New Australian foreign investment rules came into force on 1 December 2015 following the passage of the Government’s Foreign Acquisitions and Takeovers Legislation Amendment Bill 2015. These reforms represent the most significant changes to the framework in over 40 years.
These changes will affect a number of people, but particularly:
- Foreign investors who are considering an investment in Australia (given the significant application fees proposed to apply from 1 December 2015);
- Foreign investors with an existing interest in Australian agricultural land (who are required to register their interest on a new statutory register); and
- Developers or investors in Australian real estate.
Applicants will need to pay the fee before their foreign investment application can be processed. If an application falls into a number of categories, the category with the highest fee will apply.
RESIDENTIAL REAL ESTATE
Non-resident foreign persons are prohibited from purchasing established dwellings in Australia.

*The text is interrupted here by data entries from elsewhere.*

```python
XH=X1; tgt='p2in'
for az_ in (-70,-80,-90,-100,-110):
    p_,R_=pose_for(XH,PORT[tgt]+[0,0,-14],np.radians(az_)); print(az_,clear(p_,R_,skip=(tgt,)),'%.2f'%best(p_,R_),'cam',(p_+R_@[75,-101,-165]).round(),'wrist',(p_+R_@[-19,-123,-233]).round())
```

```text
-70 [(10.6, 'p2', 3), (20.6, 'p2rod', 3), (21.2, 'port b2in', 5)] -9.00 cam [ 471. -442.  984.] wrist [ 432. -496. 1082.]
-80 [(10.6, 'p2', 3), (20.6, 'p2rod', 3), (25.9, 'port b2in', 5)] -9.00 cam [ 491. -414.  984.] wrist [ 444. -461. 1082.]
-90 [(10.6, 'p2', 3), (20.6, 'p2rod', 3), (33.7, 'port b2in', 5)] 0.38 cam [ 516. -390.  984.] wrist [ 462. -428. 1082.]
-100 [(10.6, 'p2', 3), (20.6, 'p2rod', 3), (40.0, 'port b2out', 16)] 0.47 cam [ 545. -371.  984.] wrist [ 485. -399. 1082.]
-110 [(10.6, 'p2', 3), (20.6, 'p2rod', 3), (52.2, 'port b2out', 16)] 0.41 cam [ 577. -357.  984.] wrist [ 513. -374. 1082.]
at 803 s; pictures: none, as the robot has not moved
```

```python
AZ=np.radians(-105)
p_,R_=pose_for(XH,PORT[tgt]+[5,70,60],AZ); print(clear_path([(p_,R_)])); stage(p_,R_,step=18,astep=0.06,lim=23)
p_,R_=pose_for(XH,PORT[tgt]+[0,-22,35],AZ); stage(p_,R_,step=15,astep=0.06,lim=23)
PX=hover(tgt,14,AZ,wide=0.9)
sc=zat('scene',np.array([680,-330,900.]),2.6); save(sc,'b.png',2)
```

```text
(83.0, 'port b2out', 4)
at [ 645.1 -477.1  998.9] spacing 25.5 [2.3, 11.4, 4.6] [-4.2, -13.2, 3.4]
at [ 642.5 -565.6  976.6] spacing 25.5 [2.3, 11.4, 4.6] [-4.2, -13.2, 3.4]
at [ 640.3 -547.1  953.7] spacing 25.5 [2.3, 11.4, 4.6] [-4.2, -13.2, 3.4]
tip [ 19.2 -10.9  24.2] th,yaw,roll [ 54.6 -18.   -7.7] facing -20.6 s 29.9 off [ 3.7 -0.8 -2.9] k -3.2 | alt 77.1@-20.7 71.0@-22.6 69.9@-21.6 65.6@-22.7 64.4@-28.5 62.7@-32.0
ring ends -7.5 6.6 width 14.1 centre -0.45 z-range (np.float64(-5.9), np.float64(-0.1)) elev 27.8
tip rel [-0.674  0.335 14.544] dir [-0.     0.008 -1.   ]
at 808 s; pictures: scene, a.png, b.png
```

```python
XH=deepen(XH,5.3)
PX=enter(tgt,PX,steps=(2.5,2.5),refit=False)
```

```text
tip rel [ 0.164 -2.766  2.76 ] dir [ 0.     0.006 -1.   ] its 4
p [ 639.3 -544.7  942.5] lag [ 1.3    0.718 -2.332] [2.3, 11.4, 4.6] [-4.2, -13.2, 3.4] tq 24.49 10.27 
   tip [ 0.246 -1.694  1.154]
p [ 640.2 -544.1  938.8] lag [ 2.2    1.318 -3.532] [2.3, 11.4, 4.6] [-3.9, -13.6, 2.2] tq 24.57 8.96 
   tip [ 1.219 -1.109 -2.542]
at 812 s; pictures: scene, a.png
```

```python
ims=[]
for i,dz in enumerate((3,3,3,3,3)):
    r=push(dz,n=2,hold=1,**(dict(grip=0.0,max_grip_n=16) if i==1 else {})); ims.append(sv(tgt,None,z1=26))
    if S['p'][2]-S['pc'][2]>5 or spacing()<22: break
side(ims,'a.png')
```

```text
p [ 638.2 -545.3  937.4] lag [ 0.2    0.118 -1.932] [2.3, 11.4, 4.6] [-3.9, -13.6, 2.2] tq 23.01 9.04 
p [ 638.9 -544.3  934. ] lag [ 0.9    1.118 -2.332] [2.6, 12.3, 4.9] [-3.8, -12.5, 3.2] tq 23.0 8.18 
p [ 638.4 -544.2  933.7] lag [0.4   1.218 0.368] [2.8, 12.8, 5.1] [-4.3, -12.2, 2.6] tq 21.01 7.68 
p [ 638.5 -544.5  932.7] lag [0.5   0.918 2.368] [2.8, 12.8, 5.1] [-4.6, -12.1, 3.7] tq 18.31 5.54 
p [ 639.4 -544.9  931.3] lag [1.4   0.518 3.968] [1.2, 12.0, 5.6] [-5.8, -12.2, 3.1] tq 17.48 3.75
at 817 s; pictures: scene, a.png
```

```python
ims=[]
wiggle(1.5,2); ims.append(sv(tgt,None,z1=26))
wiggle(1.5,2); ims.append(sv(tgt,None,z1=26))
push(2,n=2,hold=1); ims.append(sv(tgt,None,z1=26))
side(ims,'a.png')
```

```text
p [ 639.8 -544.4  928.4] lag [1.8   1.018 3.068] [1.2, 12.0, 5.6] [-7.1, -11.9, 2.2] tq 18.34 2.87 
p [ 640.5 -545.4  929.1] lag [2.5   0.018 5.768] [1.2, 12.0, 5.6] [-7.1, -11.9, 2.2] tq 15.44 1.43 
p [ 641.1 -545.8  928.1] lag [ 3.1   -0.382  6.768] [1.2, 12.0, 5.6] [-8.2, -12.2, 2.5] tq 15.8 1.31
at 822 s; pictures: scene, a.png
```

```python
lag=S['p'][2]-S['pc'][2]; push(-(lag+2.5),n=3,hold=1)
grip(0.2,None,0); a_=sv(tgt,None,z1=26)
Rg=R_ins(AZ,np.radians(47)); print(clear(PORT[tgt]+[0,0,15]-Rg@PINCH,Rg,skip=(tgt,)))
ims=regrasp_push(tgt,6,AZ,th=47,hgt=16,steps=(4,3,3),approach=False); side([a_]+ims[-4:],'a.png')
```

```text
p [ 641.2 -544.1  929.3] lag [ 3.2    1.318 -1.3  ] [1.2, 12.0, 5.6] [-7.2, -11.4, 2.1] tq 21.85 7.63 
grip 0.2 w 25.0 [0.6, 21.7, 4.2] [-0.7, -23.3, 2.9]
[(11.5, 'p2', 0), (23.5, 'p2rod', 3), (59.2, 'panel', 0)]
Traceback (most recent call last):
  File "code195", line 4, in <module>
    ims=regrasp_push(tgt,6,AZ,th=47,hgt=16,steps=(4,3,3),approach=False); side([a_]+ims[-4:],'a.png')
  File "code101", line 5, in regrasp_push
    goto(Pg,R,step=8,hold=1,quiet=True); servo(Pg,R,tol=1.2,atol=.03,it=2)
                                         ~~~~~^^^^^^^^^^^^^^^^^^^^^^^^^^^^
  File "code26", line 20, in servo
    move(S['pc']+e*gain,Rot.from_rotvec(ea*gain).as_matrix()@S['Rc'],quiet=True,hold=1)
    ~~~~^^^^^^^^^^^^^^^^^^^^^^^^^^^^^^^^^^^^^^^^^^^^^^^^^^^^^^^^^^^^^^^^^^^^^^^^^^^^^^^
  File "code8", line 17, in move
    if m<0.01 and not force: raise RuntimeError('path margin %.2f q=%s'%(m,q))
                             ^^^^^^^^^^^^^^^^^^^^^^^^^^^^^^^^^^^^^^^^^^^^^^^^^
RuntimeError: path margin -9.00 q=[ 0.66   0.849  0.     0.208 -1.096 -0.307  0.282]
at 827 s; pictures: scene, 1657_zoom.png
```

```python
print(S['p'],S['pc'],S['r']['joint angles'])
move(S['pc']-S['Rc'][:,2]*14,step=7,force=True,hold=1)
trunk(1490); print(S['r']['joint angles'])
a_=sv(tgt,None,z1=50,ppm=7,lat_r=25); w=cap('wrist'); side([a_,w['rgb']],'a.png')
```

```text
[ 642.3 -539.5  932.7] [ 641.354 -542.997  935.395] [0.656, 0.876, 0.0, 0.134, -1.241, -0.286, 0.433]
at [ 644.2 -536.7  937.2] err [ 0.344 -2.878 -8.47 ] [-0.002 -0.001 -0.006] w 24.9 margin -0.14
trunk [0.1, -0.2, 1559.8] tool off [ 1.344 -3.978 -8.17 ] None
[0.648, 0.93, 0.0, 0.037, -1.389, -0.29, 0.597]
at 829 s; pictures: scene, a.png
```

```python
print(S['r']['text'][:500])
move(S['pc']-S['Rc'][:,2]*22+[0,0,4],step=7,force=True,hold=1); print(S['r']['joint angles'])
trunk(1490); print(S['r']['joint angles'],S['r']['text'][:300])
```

Temporary residents can apply to purchase one established dwelling to use as their residence while they live in Australia, which must be sold if the property ceases to be their principle place of residence.
The following application fees apply:
- Property valued $1 million or less – $5,000
- Property valued over $1 million – $10,000
- In addition, $10,000 incremental fee increase per additional $1 million in property value
PROPERTY DEVELOPERS OF RESIDENTIAL REAL ESTATE
- Property developers can apply for new dwelling exemption certificates to sell new dwellings in a development of 50 or more residences to foreign investors.
- However, if a single foreign investor wants to purchase more than $3 million worth of apartments in any one development then they will have to seek individual approval.
- Additionally, developers will be required to market dwellings in Australia as well as overseas.
- Property developers will pay an upfront application fee of $25,000 with a reconciliation of properties sold to foreign persons based on above residential rates
COMMERCIAL REAL ESTATE
The threshold for office, industrial and commercial accommodation requiring prior approval has been increased from $55 million to $252 million (pegged to CPI) or $1,094 million for foreign investors from the United States, New Zealand, Chile, Korea, Japan and soon China.
The following application fees apply:
- Vacant commercial land -$10,000
- Commercial real estate – $25,000
- A new agricultural land foreign ownership register has been established, and the screening threshold for proposed foreign purchases of agricultural land by private investors was lowered from 252 million to $15 million.
- Additionally, direct investments in agribusiness over $55 million will generally be screened by the Foreign Investment Review Board. The threshold may vary depending on where the non-government investors are from.
From 1 December 2015, the ATO will:
- Process applications received from foreign persons proposing to invest in Australian residential land. Applications for purchases of non-residential land will continue to be processed by the Treasury;
- Be responsible for the Agricultural Land Register; and
- Collect all fees in relation to all foreign investment applications.
- A new regime of civil penalties will be introduced and the existing criminal penalty regime will be expanded. The maximum criminal penalties will be increased to $135,000 or 3 years’ imprisonment, or both for individuals; and up to $675,000 for companies;
- New civil penalties have been introduced with the maximum penalties being dependent on the type of breach. These penalties potentially extend to third parties who knowingly assist foreign investors to break the rules. Under the new arrangement foreign investors who fail to comply with the rules will not be able to profit from doing so including forfeiting any capital gains made on divestment of a property;
- The Government is also proposing an infringement notice regime for minor breaches (being primarily acquisitions undertaken without approval where approval would have been granted in the normal course). In particular, if a company makes such an acquisition and voluntarily reports the breach, the proposed infringement notice fine is $10,200, plus the relevant application fee. If the breach is identified through compliance monitoring (as opposed to having been voluntarily reported), the proposed fine is $51,000, plus the relevant application fee.
INCREASES THRESHOLD FOR FOREIGN INVESTORS FROM CHILE, SOUTH KOREA, AND JAPAN
As a consequence of Australia’s recently implemented free trade agreements with South Korea, Chile, and Japan, investors from those countries now have the benefit of preferential treatment (as compared to other foreign investors) under Australia’s foreign investment regime.